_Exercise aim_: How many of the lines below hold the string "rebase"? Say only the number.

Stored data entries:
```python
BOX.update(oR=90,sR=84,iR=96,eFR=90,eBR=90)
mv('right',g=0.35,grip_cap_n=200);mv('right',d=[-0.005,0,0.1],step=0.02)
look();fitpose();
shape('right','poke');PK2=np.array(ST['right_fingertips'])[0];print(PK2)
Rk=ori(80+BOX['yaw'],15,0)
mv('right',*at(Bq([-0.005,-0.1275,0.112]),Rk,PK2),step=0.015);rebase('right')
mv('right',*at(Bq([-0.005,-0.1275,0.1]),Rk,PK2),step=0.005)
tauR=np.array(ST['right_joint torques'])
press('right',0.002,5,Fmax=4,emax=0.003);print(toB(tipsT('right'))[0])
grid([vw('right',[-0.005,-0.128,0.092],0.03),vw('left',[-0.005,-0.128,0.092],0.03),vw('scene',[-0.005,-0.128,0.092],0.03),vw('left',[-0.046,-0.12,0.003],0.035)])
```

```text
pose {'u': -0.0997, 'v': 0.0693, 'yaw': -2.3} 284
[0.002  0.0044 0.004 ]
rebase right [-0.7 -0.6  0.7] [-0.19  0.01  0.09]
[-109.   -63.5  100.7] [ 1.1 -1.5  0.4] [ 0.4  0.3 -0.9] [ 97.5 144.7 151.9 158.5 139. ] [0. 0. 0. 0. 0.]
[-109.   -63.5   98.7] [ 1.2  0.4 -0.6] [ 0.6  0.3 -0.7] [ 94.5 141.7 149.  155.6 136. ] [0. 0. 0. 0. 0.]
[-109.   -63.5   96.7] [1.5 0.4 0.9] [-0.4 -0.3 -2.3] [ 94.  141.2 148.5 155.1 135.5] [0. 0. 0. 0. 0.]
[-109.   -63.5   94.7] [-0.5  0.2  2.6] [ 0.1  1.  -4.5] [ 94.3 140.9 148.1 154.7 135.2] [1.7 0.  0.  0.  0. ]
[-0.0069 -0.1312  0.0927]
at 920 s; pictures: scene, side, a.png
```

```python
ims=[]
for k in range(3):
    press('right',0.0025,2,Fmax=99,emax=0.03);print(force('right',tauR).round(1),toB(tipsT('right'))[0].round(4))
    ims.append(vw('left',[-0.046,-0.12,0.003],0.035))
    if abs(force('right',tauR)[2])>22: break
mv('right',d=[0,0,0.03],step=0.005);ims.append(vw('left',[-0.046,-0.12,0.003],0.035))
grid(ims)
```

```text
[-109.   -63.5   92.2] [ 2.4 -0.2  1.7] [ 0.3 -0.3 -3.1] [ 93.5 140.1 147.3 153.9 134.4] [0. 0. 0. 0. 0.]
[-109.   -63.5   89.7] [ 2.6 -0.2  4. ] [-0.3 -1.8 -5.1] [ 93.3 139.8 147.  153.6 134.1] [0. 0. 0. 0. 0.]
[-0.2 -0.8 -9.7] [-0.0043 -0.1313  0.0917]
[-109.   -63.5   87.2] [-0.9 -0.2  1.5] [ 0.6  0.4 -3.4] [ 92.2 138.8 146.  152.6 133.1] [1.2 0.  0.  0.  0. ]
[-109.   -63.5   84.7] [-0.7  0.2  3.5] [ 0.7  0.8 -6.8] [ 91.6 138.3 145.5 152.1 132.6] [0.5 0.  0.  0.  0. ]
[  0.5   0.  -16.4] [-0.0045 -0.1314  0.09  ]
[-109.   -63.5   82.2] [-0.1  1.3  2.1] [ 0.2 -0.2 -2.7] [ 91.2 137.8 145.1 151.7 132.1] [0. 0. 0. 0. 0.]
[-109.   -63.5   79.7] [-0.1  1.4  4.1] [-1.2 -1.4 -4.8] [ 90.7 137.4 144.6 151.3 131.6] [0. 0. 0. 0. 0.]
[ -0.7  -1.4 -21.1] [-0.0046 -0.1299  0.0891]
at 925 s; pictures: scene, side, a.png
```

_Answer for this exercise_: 2